Толли, который собрался было выйти из студии, остановился на пороге.
— Знаете, — сказал он озадаченно, — никак не могу поверить, что старикан набрался духу сделать то, что сделал. Может, ей известно, что заставило его…
Норман взял Толли за руку и приложил палец к губам. Вместе они вышли из комнаты; Лафкадио, Гориес, Лестер и Фиби последовали их примеру. Все пятеро мужчин наравне с Саймоном выглядели, точно пьяницы после продолжительного запоя, завершившегося приступом белой горячки.
Аналогичный эффект отмечался повсеместно по мере распространения новой музыкальной фразы и нового пятна. Контрзаклинание побеждало на всех фронтах. Всякий, кто видел его или слышал, повторял его один только раз (воспроизводил, показывал — в общем, распространял) и тут же забывал, причем первые фраза и пятно также бесследно улетучивались из памяти. Чувство принуждения и одержимости исчезало начисто.
Драм-н-дрэг незаметно скончался. Опустели сумочки и карманы, в которых прежде хранились карточки-кляксы; врачи перестали использовать в работе ТМВКР 1 и 2. Больные в психиатрических лечебницах прекратили водить хороводы. Кататоники обрели былую неподвижность. “Младотурки” вернулись к борьбе с применением транквилизаторов. Изменилась мода: на смену плащам в кляксах пришли плащи со спиралевидными полосами зеленого и фиолетового цветов. Сатанисты и воротилы подпольного наркобизнеса могли спать спокойно, ибо им снова угрожали лишь Господь Бог да Министерство финансов. Кейптаун обрел заслуженный покой. Пятнистые рубашки, галстуки, платья, абажуры, обои, льняные портьеры — все это кануло в прошлое. О “барабанных субботах” никто словно и слыхом не слыхивал. Второй привлекатель внимания Лестера Флегиуса не привлек ничьего интереса.

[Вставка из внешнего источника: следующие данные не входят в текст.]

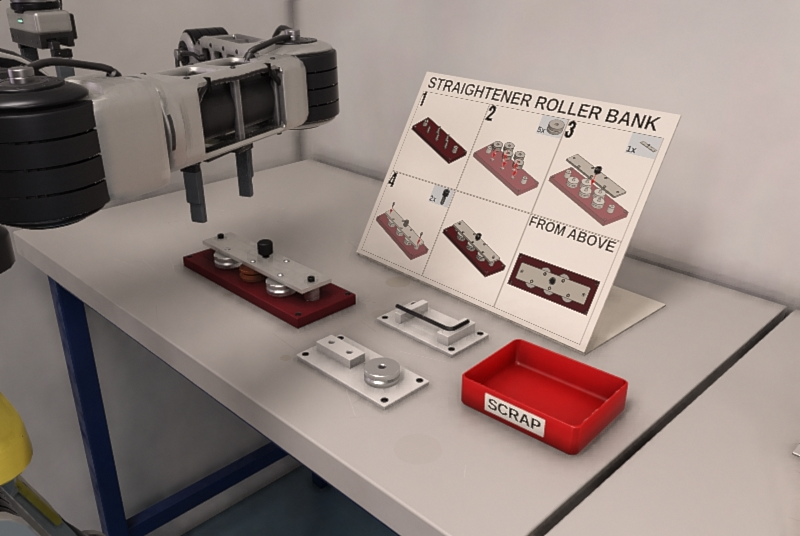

Большое полотно Саймона было выставлено в одной из галерей, однако даже критики обошли его молчанием — разумеется, если не считать злопыхательских выпадов вроде “последняя громоздкая работа Саймона Гру вполне соответствует по своей невыразительности той блеклости, которая присуща краскам, пошедшим на ее создание”. Посетители галереи бросали на картину изумленный взгляд и проходили дальше — подобное отношение к современной живописи встречается довольно часто.
Равнодушие критиков и публики объяснялось просто. Среди множества одинаковых пятен на картине было одно, ярко-красного цвета, которое на самом деле являлось отрицанием всех символов или, другими словами, пустым символом — точная копия барабанной фразы, которая была отрицанием и завершением печально знаменитого мотива, которая прозвучала в алом полумраке, выбитая пальцами Толли и повторенная шлепками краски, сорвавшейся с кисти Саймона; фраза, которая умиротворяла и останавливала что угодно (по понятным причинам она приводится здесь лишь однажды): “бам—пампампам—бом—бах”.